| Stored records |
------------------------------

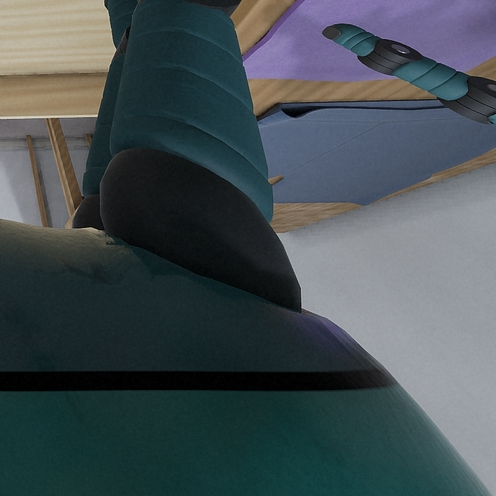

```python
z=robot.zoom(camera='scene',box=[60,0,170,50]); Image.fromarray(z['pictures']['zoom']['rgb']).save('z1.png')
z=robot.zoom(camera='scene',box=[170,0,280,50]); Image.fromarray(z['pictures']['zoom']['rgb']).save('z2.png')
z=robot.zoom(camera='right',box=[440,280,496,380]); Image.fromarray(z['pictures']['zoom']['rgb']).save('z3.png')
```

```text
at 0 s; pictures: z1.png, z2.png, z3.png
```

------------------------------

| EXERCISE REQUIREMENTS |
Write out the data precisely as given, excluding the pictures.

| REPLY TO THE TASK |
```python
z=robot.zoom(camera='scene',box=[60,0,170,50]); Image.fromarray(z['pictures']['zoom']['rgb']).save('z1.png')
z=robot.zoom(camera='scene',box=[170,0,280,50]); Image.fromarray(z['pictures']['zoom']['rgb']).save('z2.png')
z=robot.zoom(camera='right',box=[440,280,496,380]); Image.fromarray(z['pictures']['zoom']['rgb']).save('z3.png')
```

```text
at 0 s; pictures: z1.png, z2.png, z3.png
```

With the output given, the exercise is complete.